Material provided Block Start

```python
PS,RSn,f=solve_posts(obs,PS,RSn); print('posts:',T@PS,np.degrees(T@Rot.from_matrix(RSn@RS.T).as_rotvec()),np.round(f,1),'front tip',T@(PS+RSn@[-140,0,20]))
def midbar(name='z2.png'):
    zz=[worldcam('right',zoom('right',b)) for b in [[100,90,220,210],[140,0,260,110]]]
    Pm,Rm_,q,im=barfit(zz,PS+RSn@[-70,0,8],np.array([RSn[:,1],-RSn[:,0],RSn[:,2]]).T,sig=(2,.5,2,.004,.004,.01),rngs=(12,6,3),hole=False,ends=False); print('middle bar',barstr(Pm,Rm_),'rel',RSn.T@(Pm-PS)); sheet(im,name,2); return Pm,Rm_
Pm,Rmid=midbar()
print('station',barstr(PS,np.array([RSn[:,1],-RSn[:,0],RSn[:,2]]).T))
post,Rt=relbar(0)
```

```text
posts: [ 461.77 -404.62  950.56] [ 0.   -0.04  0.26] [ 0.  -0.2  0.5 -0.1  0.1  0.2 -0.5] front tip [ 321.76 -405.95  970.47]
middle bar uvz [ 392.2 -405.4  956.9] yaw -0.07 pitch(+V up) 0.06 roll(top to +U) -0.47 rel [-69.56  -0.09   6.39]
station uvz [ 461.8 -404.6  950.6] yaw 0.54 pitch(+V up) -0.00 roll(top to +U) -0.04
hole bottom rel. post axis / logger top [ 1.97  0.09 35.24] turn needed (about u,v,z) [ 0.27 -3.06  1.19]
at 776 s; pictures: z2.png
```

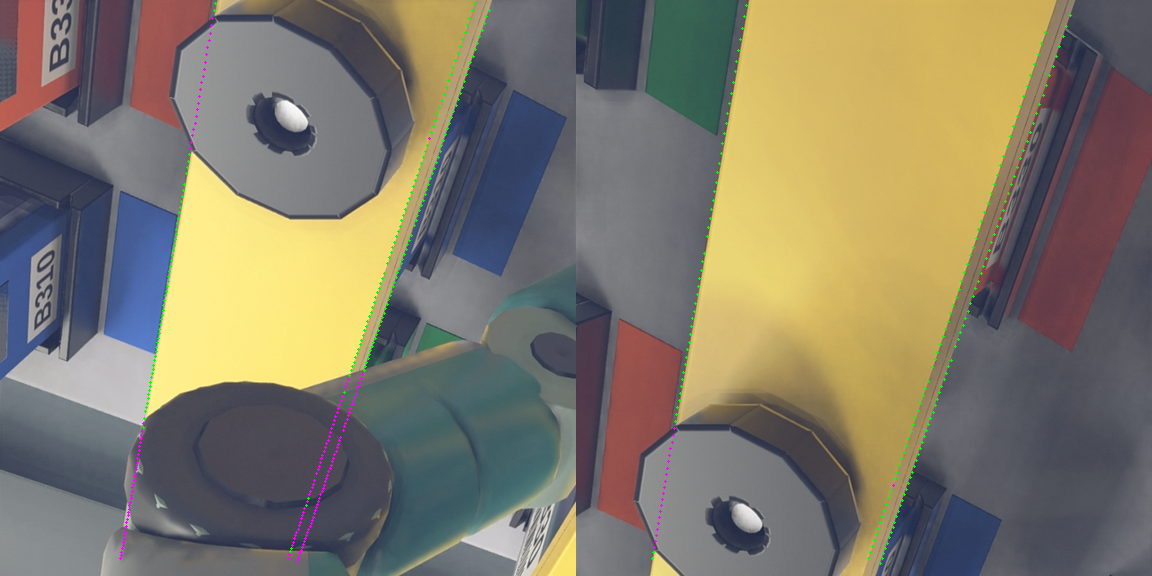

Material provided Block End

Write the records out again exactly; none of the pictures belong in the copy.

```python
PS,RSn,f=solve_posts(obs,PS,RSn); print('posts:',T@PS,np.degrees(T@Rot.from_matrix(RSn@RS.T).as_rotvec()),np.round(f,1),'front tip',T@(PS+RSn@[-140,0,20]))
def midbar(name='z2.png'):
    zz=[worldcam('right',zoom('right',b)) for b in [[100,90,220,210],[140,0,260,110]]]
    Pm,Rm_,q,im=barfit(zz,PS+RSn@[-70,0,8],np.array([RSn[:,1],-RSn[:,0],RSn[:,2]]).T,sig=(2,.5,2,.004,.004,.01),rngs=(12,6,3),hole=False,ends=False); print('middle bar',barstr(Pm,Rm_),'rel',RSn.T@(Pm-PS)); sheet(im,name,2); return Pm,Rm_
Pm,Rmid=midbar()
print('station',barstr(PS,np.array([RSn[:,1],-RSn[:,0],RSn[:,2]]).T))
post,Rt=relbar(0)
```

```text
posts: [ 461.77 -404.62  950.56] [ 0.   -0.04  0.26] [ 0.  -0.2  0.5 -0.1  0.1  0.2 -0.5] front tip [ 321.76 -405.95  970.47]
middle bar uvz [ 392.2 -405.4  956.9] yaw -0.07 pitch(+V up) 0.06 roll(top to +U) -0.47 rel [-69.56  -0.09   6.39]
station uvz [ 461.8 -404.6  950.6] yaw 0.54 pitch(+V up) -0.00 roll(top to +U) -0.04
hole bottom rel. post axis / logger top [ 1.97  0.09 35.24] turn needed (about u,v,z) [ 0.27 -3.06  1.19]
at 776 s; pictures: z2.png
```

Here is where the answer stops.